I wouldn't say that they need to be in a species only tank, but you have to be pretty choosy for tankmates. Honey gouramis are a very mild mannered fish. So you can't have them with overly aggressive or fin nippers or overly active tank mates. Also, some fish like to have some current in the tank. Honeys need calmer waters.
 
Yeah that's what I'd read and the reason I chose Ember Tetras and Panda Corys. The Bristlenose Pleco was a refugee from another tank but she's super timid.
The chasing seems to have calmed down a bit now anyway :)
 
What you have are not T. chuna. The trade name game got you there - you have one of the probably T labiosa. It's a "name hijack", as chuna are sweet, small gouramis that lose their colour when stressed. T chuna are the "honey gourami" you read about. They don't sell well as their beauty only comes out when they have been in your tank for a bit. The possible labiosa hybrids (or test tube colour forms, or linebred colour forms - it's a trade secret) are bigger, rougher and more aggressive, and the tacking the name of a well known but hard to find species onto them helps sales. There's a wealth of info on honey gouramis, and you probably looked it up and learned about the behaviour of the fish that had the name for 50-60 years.

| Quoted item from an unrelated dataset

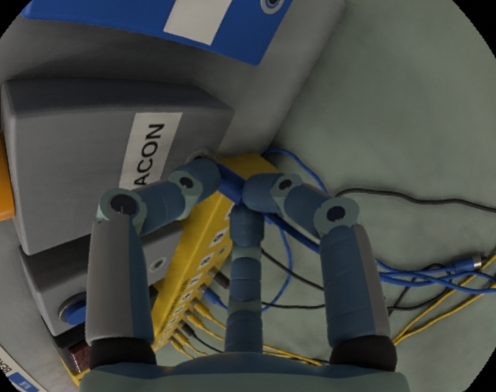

You still have a nice, slightly larger fish though. You're describing what happens as they grow up.

I used to breed T. chuna, and had a lot of them as a result. I disagree with the single species tank comment, although I always like to keep fish that way. They do fine in communities.

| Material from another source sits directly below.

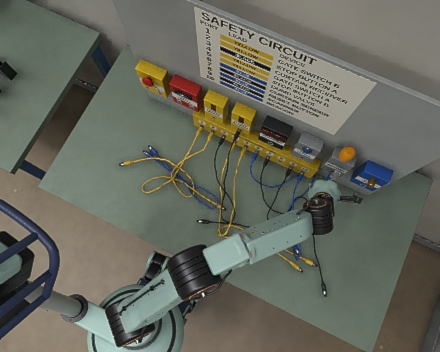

In the way of the world, I co-wrote a book on gouramis 20 or so years ago. A few months after publication, the Asian farms released a wave of genetically modified gouramis onto the market, and swept away the natural species aquarists had loved for generations. Neon blue, red, fake honey gouramis, unrecognizeable forms of T lalia - the situation in stores changed rapidly, and what I wrote about became obsolete info (for marketers) before the ink had dried. The renaming of honeys was part of that commercial process.
 
Hi Gary, thank you for taking the time to write such an informative post. I'll have a good read up on t. labiosa when I finish work today. I'm not too fussed about the fish store getting the species incorrect because I love the little things regardless.